あいみょん弾き語り日本武道館公演に
思う、伝え合うということ

11月30日、あいみょんが、東京・日本武道館にて弾き語りツアーの追加公演『AIMYON 弾き語りTOUR 2021 “傷と悪魔と恋をした♡ in 武道館”』を開催した。彼女が日本武道館でワンマンライブをするのは2019年以来2回目。本記事では、当日の模様をレポートする。

Text:Sotaro Yamada
Photography_Yuri Suzuki
暗転した会場の中、ステージ中央だけに仄かな光りがあたり、ギターを持ったあいみょんがぼんやりと浮かび上がる。表情も見えないほどのままならない視界の中、あいみょんの歌声とアコースティックギターの音色だけが会場に響く。彼女は自身2度目の武道館ワンマンを、今回のツアーのために書き下ろした新曲『傷と悪魔と恋をした!』でスタートさせた。

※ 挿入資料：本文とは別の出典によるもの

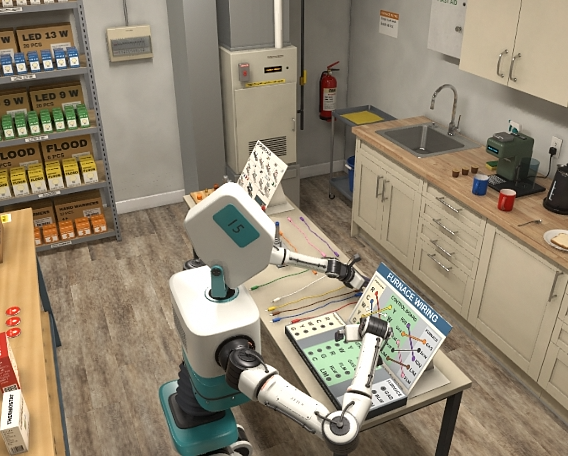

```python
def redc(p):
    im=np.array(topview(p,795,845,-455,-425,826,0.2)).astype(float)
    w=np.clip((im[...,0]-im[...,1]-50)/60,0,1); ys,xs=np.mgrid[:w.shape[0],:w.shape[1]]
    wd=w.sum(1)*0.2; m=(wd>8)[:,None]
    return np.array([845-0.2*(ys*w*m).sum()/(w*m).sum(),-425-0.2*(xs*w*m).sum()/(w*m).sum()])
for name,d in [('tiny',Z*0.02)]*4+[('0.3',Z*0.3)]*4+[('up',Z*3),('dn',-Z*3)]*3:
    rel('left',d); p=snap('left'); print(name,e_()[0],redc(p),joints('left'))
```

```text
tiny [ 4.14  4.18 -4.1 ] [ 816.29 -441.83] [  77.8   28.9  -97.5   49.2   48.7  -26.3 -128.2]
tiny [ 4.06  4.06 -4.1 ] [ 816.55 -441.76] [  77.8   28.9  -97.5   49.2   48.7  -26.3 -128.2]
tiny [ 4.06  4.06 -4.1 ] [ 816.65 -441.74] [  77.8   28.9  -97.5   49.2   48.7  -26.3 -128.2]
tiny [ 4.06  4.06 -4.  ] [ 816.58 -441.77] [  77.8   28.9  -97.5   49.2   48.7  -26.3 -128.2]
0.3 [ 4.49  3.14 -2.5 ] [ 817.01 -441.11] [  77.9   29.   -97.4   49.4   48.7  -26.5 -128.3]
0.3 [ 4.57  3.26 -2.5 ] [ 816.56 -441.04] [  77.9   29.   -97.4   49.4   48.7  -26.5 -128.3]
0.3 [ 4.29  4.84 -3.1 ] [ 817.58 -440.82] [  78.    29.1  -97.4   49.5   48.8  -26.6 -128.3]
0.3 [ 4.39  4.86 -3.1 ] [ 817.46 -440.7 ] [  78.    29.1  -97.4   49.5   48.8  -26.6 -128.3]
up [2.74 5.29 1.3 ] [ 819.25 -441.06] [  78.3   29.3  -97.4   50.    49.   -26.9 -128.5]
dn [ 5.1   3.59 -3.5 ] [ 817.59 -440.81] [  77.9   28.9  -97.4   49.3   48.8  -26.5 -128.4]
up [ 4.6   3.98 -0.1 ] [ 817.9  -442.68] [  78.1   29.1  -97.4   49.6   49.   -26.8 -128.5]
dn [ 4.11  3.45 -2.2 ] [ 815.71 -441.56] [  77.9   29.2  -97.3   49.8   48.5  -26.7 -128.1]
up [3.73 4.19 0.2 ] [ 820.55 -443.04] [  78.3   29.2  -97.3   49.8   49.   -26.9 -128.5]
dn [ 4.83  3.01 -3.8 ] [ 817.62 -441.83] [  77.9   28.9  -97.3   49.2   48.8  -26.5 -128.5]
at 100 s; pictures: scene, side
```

ゆっくりステージに明かりが灯ると、かねてより隠れた名曲として人気が高く今年CMソングになったことで脚光を浴びた『青春と青春と青春』、続けて、メランコリックなアルペジオではじまる『ポプリの葉』を披露。フロアから大きな拍手が起きた。

たとえコロナ禍であっても、オーディエンスとの距離の近さを感じられるのがあいみょんのライブにおけるひとつの特徴だ。スケッチブックにメッセージを書いて掲げるファンや昔のツアーグッズなどを持参しているオーディエンスを見つけては声をかけ、メッセージを読み上げてはそれに答え、まるで路上でお客さんとやり取りするかのようにラフな会話が繰り広げられる。前列だけでなく会場の奥にまで目を配り、すべての来場者とコミュニケーションを取ろうとする。こうしたやり取りに贅沢なまでに時間が使われていたが、この何気ないMCタイムにも、「伝える」ことに重きを置いた彼女の音楽のスタンスが表れているように感じられた。
2年前の武道館公演では最初に披露された『マリーゴールド』で会場を温め、紫の照明に照らされる『スーパーガール』とザクザクしたギターと小気味良いグルーヴが特徴的な『朝陽』で雰囲気を変える。

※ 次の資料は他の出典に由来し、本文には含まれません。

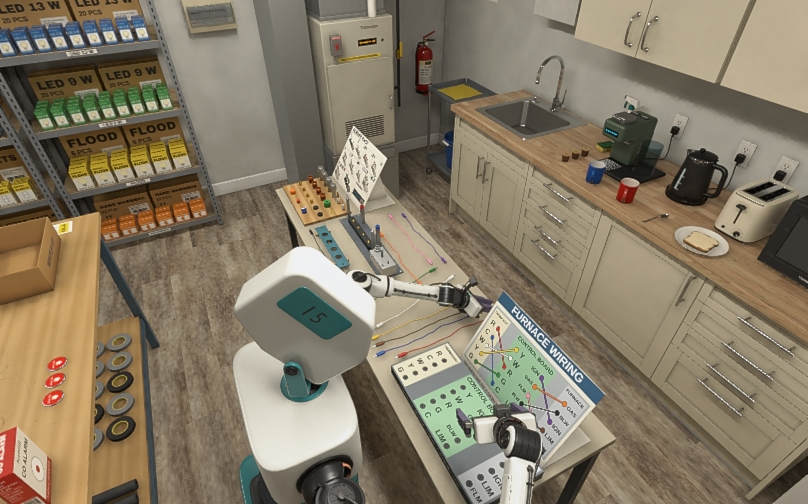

「こっからはゆったり聴けるセットリストにしたので、彼氏の肩にちょこんとしてくれてもいいし、寝てもいいし、ゆったり聴いてくれたら」と、『裸の心』『恋をしたから』、そして先日リリースされたばかりの『ハート』を、それぞれ情感をたっぷり込めて披露した。

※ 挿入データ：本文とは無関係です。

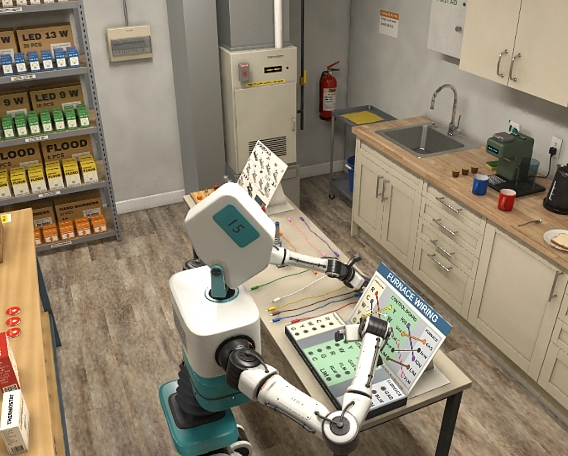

さて、この日はあいみょんメジャーデビュー5周年の日である。フロアのあちこちに「5周年おめでとう」というコメントが見える。それらに対し丁寧に感謝を述べるあいみょん。

「5歳になりました。いくらでもひとりで音楽はつくって歌えるんやけど、みんなの前に立って歌えてるこの5年間は、すごい幸せやと思いました。みんなのおかげで日々が楽しいです。ありがとう」

大きな拍手が起きたあとは、「知ってる人おらへんかもしれへんな、って思ってちょっと不安ながらセットリストに入れてみたんですけど、18歳くらいの時につくった曲で、路上ライブで必死に”伝われ〜”と歌ってた曲です。まさかこの曲たちが路上から武道館に来れるなんて」と、インディーズ時代に発表された『夜行バス』と『19歳になりたくない』を披露。今聴いても素晴らしいメロディー、素晴らしい楽曲で、新曲として発表されても違和感があまりない。これを18歳の時すでに完成させていたのだから、彼女は最初からほとんど完成されていたのかもしれない。
岡本太郎へのオマージュを捧げる『TOWER OF THE SUN』ではブルースハープを吹き、オレンジ色の複数のスポットライトがステージから天井にかけて三角形の塔を形作る。一方、『生きていたんだよな』では照明を落とし、ほとんど視界がない中で彼女の歌を聴くことになった。ラスサビでピンスポがあいみょんに当たった時はカタルシスがあったが、それよりも、歌詞の内容と対面させる効果が強く、歌の魅力を最大化させるための引き算の演出が憎い。 こういうシンプルかつ大胆な演出ができるのは歌と演奏に自信があるからだろうし、周囲のスタッフの信頼を得ているからだとも言える。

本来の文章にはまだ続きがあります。